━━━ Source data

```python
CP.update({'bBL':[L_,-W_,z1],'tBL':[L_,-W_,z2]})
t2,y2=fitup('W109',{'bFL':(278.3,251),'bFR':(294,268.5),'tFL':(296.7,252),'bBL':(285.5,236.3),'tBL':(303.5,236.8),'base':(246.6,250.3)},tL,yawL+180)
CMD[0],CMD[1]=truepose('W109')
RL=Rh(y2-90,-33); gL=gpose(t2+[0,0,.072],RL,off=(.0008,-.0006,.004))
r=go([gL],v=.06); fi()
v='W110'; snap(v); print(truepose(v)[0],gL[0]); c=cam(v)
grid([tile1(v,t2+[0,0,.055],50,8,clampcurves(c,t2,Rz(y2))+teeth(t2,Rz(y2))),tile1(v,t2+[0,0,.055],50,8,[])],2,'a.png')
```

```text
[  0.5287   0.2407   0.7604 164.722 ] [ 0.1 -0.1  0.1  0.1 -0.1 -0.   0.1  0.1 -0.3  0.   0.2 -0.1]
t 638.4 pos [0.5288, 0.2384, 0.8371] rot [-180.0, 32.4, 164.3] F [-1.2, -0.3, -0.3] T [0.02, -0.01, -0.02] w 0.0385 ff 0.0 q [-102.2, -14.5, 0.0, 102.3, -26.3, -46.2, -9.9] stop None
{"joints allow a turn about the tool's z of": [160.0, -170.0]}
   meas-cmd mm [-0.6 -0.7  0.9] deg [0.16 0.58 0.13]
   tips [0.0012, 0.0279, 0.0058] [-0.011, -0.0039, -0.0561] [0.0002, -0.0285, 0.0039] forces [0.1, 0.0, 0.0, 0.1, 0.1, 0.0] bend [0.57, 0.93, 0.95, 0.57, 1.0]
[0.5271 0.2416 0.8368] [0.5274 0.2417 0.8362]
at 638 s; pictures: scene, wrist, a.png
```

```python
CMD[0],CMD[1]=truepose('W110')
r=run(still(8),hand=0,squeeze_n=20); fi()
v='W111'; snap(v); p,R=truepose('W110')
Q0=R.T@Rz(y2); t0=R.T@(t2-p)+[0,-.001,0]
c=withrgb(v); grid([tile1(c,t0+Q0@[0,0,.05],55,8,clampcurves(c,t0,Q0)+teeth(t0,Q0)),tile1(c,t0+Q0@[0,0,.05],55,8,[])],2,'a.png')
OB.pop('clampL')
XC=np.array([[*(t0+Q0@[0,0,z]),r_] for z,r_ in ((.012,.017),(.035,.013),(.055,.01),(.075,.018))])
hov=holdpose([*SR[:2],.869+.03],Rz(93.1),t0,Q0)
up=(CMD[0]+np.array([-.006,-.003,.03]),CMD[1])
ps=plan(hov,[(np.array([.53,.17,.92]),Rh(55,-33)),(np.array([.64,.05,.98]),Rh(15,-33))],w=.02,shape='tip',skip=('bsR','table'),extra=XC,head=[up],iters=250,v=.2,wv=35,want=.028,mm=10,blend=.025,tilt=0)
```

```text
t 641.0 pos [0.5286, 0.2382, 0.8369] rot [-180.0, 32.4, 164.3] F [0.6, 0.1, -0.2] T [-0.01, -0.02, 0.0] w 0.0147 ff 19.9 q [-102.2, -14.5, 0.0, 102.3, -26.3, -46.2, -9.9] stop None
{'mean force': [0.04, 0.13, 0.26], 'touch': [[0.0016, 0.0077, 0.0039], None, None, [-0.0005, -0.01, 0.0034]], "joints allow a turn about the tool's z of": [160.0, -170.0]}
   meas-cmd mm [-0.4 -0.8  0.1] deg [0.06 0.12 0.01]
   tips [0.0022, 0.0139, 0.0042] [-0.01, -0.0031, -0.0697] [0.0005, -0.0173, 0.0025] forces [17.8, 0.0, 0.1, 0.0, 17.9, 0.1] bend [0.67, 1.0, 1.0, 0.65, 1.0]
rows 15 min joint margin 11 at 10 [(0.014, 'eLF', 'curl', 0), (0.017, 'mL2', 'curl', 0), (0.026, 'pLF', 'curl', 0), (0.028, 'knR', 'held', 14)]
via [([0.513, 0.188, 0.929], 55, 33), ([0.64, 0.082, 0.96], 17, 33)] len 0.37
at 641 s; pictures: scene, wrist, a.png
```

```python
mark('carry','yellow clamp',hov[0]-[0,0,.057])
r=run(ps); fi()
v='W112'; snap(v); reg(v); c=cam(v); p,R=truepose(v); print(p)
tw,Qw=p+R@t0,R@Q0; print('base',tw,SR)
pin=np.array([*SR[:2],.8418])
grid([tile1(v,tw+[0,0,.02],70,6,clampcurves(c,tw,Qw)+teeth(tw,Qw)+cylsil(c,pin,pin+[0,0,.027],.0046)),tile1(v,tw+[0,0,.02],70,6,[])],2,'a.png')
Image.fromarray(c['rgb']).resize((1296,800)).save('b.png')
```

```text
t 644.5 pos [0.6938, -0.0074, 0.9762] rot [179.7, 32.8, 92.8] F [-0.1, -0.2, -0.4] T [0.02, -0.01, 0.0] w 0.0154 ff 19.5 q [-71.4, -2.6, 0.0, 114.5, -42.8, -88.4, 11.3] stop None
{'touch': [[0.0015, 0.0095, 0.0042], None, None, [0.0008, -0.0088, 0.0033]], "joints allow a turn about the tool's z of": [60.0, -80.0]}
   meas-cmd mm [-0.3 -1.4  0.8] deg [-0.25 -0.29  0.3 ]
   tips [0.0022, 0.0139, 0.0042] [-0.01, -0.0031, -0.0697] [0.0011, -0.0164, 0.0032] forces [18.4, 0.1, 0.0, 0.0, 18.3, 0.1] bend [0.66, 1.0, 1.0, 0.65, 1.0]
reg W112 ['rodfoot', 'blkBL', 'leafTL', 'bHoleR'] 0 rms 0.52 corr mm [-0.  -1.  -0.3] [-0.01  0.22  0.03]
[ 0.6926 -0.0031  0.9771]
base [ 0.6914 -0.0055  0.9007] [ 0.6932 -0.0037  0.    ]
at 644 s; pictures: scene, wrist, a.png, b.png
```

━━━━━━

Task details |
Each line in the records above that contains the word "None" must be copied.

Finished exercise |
t 638.4 pos [0.5288, 0.2384, 0.8371] rot [-180.0, 32.4, 164.3] F [-1.2, -0.3, -0.3] T [0.02, -0.01, -0.02] w 0.0385 ff 0.0 q [-102.2, -14.5, 0.0, 102.3, -26.3, -46.2, -9.9] stop None
t 641.0 pos [0.5286, 0.2382, 0.8369] rot [-180.0, 32.4, 164.3] F [0.6, 0.1, -0.2] T [-0.01, -0.02, 0.0] w 0.0147 ff 19.9 q [-102.2, -14.5, 0.0, 102.3, -26.3, -46.2, -9.9] stop None
{'mean force': [0.04, 0.13, 0.26], 'touch': [[0.0016, 0.0077, 0.0039], None, None, [-0.0005, -0.01, 0.0034]], "joints allow a turn about the tool's z of": [160.0, -170.0]}
t 644.5 pos [0.6938, -0.0074, 0.9762] rot [179.7, 32.8, 92.8] F [-0.1, -0.2, -0.4] T [0.02, -0.01, 0.0] w 0.0154 ff 19.5 q [-71.4, -2.6, 0.0, 114.5, -42.8, -88.4, 11.3] stop None
{'touch': [[0.0015, 0.0095, 0.0042], None, None, [0.0008, -0.0088, 0.0033]], "joints allow a turn about the tool's z of": [60.0, -80.0]}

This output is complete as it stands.